When I was young, my parents got divorced
I was about 8, my brother was about 4
For me, I consider this young because I forced myself to mature so much the following years
By the time I was 12, my comprehension and awareness were much higher than it had any business being
I was often called an adult in a kids body, and as the title of this suggests, a gifted kid
I was extroverted, very naturally intelligent, and could pick up new tricks scary fast
This was originally helped by my effort, but eventually it felt like there was no more point in trying
Luckily, when I was 13 I figured out that not everything would come easy, and slacking off wasn't a good habit to build
I got myself back on track, and I'm doing much better in that department
But still, I'm a gifted kid burnout
I didn't lose that talent i had as a kid, going as far as to constantly overturn claims my teachers set(my science teacher when I was 13 was the one who made me realize this, mainly bc he started by telling us in all of his years teaching, no one got a 100 in his class.
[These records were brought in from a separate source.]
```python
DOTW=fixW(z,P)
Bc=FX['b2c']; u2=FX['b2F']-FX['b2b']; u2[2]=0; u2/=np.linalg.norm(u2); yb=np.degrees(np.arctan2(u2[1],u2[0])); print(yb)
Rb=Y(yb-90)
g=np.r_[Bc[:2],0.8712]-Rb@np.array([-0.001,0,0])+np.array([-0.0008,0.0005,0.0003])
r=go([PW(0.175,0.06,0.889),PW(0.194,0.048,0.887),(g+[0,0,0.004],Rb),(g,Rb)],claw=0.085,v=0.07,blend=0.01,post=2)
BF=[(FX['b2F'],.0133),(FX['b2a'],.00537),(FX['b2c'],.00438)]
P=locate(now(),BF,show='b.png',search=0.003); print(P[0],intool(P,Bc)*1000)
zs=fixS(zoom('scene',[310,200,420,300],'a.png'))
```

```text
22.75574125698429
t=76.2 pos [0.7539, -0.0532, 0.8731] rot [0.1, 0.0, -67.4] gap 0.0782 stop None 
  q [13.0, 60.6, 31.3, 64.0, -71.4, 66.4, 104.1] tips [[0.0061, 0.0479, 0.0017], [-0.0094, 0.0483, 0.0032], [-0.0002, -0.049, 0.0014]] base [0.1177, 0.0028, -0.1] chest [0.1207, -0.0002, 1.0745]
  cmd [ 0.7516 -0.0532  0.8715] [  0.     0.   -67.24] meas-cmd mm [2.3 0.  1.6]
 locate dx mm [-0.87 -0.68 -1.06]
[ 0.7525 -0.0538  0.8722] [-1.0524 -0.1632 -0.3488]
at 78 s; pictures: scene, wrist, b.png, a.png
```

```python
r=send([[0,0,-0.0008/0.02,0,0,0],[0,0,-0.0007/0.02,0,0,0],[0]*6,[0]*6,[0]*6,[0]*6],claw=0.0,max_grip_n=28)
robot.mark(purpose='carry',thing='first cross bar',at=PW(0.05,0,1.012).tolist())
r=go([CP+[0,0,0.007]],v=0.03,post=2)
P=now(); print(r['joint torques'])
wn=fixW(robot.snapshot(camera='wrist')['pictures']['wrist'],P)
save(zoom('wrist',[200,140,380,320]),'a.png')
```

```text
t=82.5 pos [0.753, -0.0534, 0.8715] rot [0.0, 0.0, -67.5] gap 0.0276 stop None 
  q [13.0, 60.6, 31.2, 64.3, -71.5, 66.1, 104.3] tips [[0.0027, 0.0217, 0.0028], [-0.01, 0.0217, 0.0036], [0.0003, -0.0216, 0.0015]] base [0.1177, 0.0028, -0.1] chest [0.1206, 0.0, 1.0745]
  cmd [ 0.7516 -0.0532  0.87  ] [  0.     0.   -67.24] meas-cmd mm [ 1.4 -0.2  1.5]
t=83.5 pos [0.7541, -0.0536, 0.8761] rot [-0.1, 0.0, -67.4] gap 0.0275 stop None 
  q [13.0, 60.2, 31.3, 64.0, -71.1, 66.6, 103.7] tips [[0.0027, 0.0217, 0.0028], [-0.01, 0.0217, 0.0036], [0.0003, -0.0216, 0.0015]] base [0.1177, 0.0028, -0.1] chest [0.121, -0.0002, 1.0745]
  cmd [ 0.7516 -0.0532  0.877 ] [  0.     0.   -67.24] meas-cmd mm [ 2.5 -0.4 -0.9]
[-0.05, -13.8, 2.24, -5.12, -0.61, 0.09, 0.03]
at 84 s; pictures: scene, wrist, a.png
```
I figured I'd by pass that without trying, but forgetting to mark a single unit on an assignment brought my 100 to a 98.86 or something like that, rounding up to a 99. That snapped me out of this lack of effort, and I kept scoring 100 straight for the rest of the year)
My problem was my lack of effort in pursuing things I wanted despite having that as a little kid(before 8 basically)
My emotional intelligence personally isn't where it should be, even now that I'm older. I understand how it should work, but I'm very detached from everything.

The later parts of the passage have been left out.